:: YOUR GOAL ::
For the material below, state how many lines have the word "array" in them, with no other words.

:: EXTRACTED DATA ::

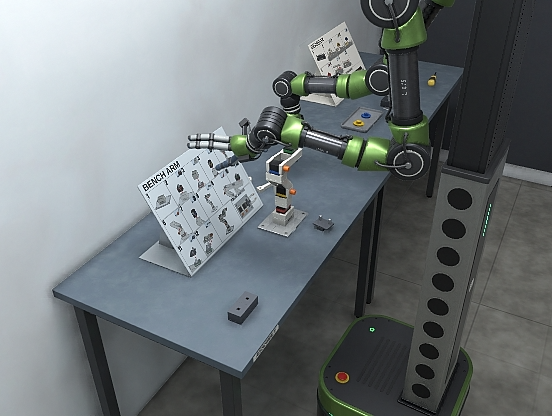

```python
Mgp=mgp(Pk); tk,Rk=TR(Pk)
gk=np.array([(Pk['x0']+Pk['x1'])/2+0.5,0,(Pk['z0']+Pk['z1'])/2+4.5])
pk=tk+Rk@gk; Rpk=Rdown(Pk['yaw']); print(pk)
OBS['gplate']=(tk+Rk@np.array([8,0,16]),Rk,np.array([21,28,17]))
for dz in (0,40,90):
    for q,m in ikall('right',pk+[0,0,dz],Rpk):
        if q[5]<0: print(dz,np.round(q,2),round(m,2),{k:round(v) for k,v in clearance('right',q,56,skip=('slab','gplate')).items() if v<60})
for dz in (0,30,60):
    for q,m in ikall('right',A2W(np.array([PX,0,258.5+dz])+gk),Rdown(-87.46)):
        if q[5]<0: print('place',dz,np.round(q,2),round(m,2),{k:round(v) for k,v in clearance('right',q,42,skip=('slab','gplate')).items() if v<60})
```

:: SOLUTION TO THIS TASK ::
3